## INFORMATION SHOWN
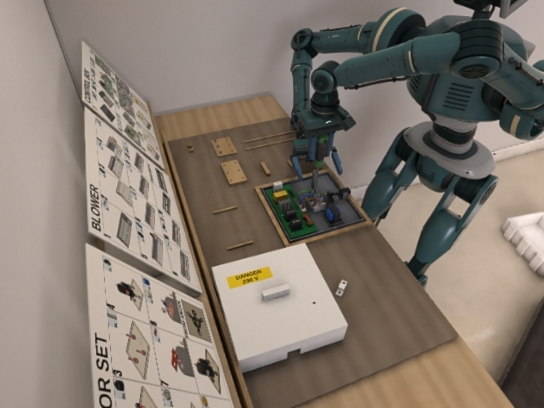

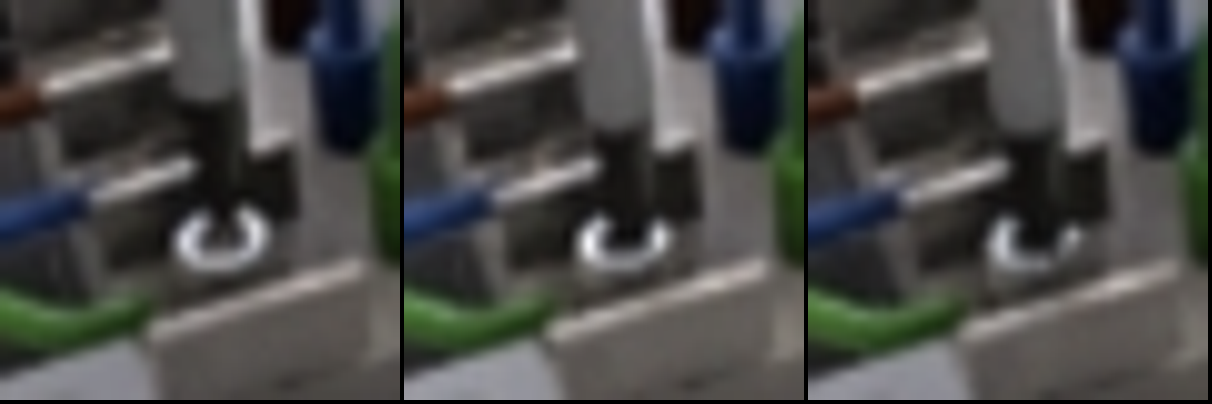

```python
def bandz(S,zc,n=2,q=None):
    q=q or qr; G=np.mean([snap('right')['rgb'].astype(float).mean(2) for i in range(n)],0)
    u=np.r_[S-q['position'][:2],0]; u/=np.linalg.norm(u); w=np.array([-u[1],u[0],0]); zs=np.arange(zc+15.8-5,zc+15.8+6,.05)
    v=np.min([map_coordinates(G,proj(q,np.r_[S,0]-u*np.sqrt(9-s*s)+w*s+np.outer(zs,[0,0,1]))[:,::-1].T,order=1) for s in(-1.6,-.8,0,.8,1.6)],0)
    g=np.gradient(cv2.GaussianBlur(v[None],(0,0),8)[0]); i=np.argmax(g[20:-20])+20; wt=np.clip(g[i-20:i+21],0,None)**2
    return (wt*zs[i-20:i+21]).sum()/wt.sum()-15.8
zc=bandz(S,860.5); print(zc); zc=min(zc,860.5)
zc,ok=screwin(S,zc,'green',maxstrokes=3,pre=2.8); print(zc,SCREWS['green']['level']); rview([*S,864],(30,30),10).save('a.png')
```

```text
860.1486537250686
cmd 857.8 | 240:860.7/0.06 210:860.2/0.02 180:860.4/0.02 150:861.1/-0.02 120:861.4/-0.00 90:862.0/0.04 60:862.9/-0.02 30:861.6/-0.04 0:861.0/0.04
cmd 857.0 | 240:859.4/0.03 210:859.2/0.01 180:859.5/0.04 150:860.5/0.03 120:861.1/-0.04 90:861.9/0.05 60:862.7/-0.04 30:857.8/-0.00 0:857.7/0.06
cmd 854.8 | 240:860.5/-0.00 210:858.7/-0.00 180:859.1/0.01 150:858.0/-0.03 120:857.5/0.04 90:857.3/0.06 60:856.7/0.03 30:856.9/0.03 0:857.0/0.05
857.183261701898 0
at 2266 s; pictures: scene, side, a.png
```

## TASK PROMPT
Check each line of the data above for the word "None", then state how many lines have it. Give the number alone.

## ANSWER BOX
2